Is 1.5°C better or worse than 2°C warming in terms of agricultural impacts? We don’t know!

January 3rd, 2019 | Download as PDF
Is 1.5°C better or worse than 2°C warming in terms of agricultural impacts? We don’t know!

Photo: Jan Fidler, www.flickr.com

The Paris Agreement aims at limiting global mean warming to well below 2°C, and possibly to 1.5°C. The importance of this difference of 0.5°C has been stressed recently by the IPCC. Achieving the 1.5°C limit would significantly reduce the risks and impacts of climate change, compared with 2°C let alone a further increase beyond these limits.

The impact of achieving these goals, and the meaning of the difference between 2°C and 1.5°C in terms of impacts, have been studied and are being studied for different sectors that are impacted by climate change. One of them is agriculture.

Climate, biophysical, and economic effects

Agriculture is affected by climate change in different ways. First, there is an impact of changes in temperature and precipitation. Second, crops respond to increasing levels of CO2 in the atmosphere in different ways, where in general a higher concentration of CO2 has a ‘fertilizing effect’ on crops.

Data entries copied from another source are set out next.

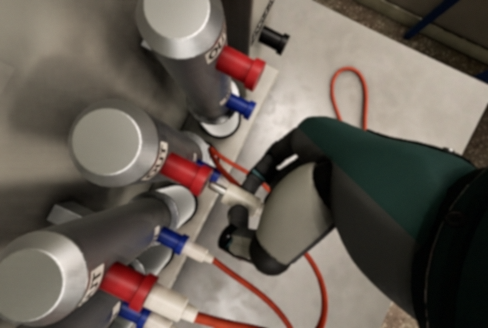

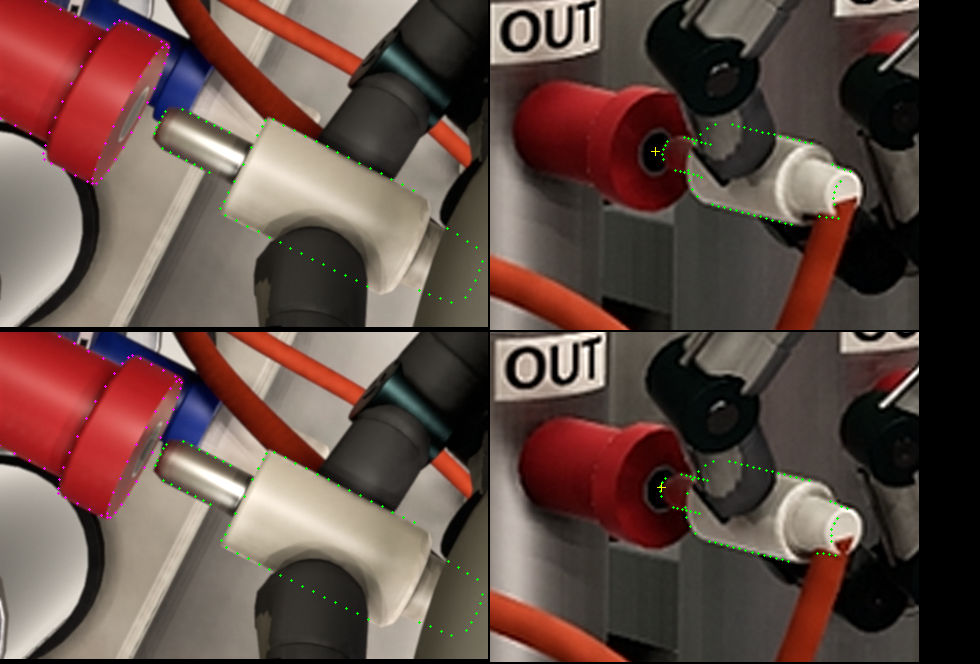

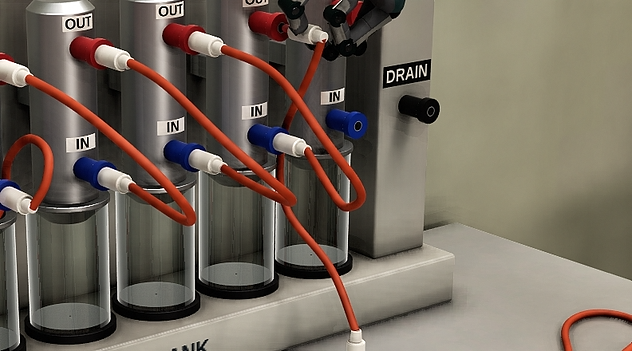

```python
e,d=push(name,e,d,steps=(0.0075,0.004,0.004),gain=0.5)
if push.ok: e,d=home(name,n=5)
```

And there are additional impacts, including extreme heat, flood events, pests and disease, and ozone damages, which would be increasingly important at higher levels of climate change.

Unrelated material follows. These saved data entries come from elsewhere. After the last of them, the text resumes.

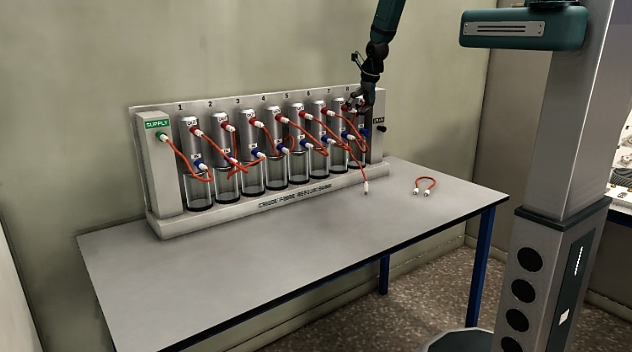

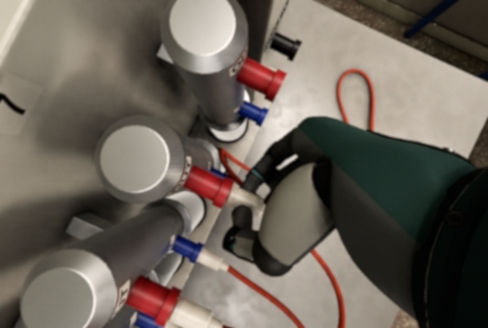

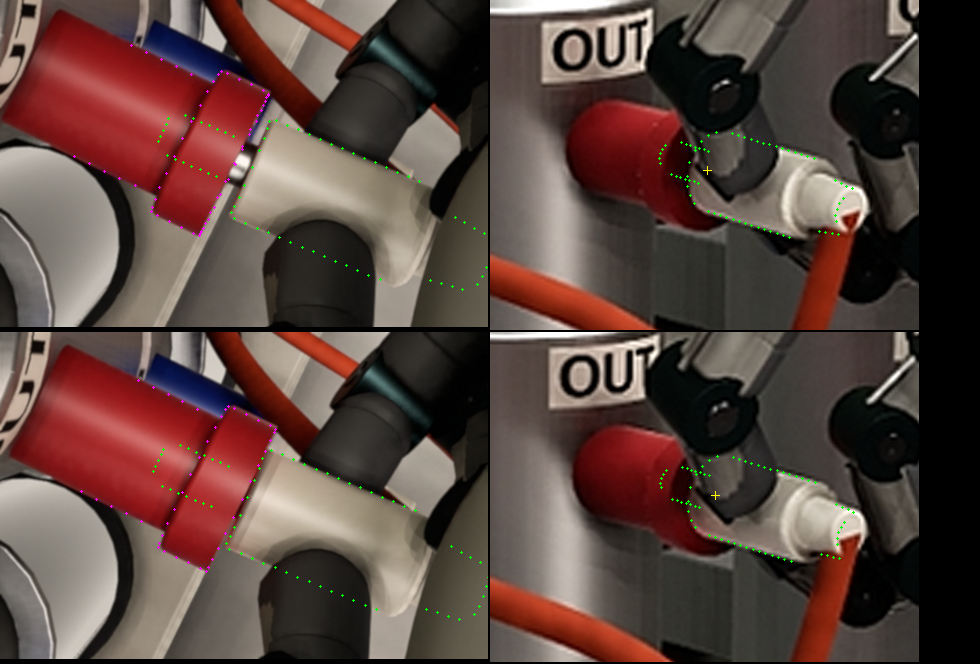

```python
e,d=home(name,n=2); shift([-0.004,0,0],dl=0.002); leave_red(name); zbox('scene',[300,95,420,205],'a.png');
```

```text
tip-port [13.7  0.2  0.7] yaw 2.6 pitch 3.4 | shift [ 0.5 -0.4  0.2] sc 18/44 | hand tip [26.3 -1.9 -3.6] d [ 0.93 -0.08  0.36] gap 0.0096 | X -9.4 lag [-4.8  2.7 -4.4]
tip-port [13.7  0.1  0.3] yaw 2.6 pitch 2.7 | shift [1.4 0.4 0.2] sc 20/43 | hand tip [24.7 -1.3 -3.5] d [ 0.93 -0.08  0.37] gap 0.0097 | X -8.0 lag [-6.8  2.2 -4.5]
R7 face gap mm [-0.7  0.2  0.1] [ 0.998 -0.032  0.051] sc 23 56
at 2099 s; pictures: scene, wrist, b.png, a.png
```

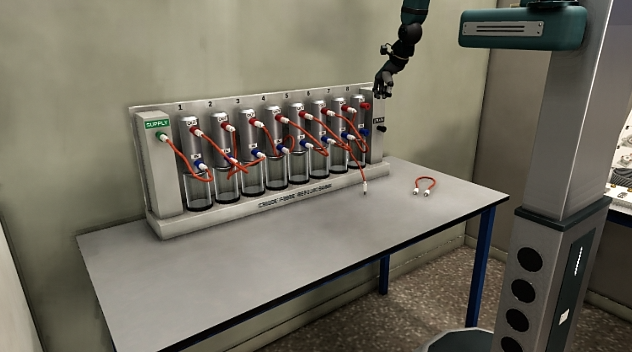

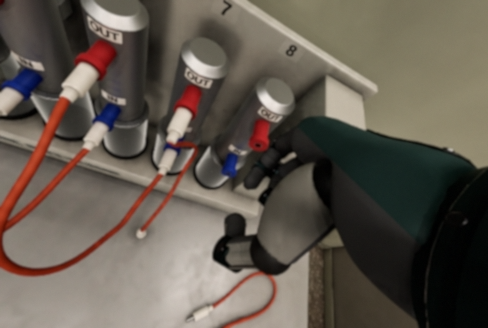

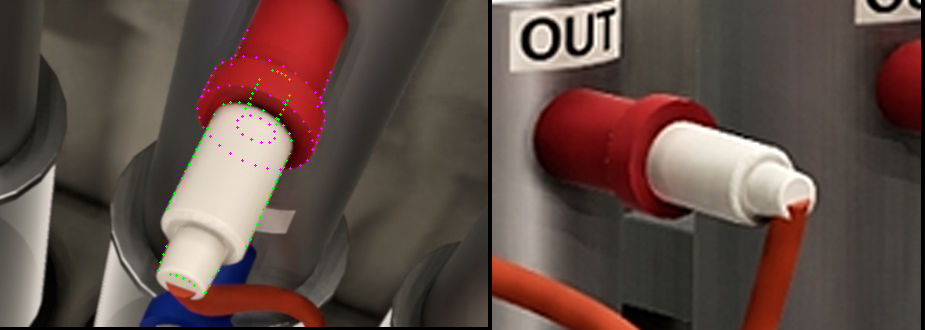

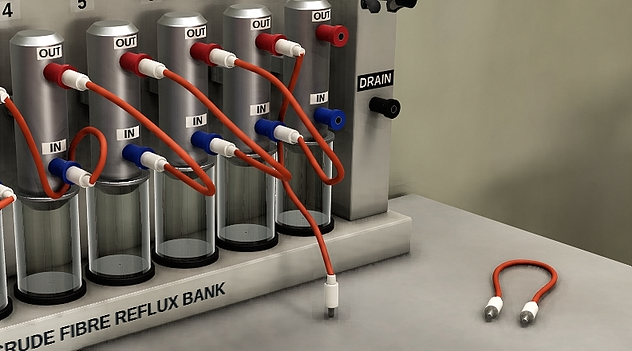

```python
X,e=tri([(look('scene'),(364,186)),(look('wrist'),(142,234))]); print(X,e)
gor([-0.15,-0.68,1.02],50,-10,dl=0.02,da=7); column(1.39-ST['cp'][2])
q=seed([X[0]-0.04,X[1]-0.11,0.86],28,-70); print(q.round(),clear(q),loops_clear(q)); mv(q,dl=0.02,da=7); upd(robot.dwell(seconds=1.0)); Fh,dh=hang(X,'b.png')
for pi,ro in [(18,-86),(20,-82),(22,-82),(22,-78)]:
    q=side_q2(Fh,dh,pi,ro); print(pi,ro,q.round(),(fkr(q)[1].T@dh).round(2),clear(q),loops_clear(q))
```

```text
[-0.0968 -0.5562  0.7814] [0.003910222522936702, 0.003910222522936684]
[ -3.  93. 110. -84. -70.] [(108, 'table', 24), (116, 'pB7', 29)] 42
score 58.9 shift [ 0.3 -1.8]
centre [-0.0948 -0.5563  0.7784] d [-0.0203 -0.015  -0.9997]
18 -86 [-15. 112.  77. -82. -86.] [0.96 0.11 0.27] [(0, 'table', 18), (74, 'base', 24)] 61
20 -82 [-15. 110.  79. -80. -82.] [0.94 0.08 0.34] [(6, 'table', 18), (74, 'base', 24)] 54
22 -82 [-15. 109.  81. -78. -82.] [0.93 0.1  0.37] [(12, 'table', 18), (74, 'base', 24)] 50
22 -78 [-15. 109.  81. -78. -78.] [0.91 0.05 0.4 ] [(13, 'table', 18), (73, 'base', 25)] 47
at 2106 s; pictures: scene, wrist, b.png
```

In addition to these climate and biophysical effects there is economics: the economic response where agricultural production is stimulated in regions that are relatively well-off, and trade flows of imports and exports change between these regions and regions with significant crop yield declines. Trade responsiveness will influence the difference in agricultural impacts between 2°C and 1.5°C global warming, and therefore must be included in an assessment on the benefits of achieving the Paris Agreement targets for global food production. This was done in a recent study on the combined effects of higher temperatures, higher atmospheric CO2 levels and trade effects. Focus was on seven crop types: temperate corn, soybean, wheat, sugarcane, cotton, tropical corn, and tropical soybean.

No clear difference between 2°C and 1.5°C

In this global study, the scientists concluded they were unable to distinguish the regional agricultural impacts occurring with 1.5°C warming from those occurring with 2°C warming. The uncertainties in the contributing impacts of climate, CO2 and trade, and how they counteract or reinforce one another are simply too large. Especially the uncertainty in the effect of CO2 fertilization on crop yield dominates the results. Without these effects, the agricultural sector is generally worse off in the 2°C scenario than in the 1.5°C scenario, but the associated higher CO2 levels may increase yields through its fertilizing effect. As a result, due to the CO2 fertilization effects on crop yield, economic impacts may be worse in the 1.5°C scenario than they are in the 2°C scenario.

Thus, when all of these uncertainties are included, it cannot be concluded whether 1.5°C is better or worse than 2°C warming in terms of global agricultural impacts.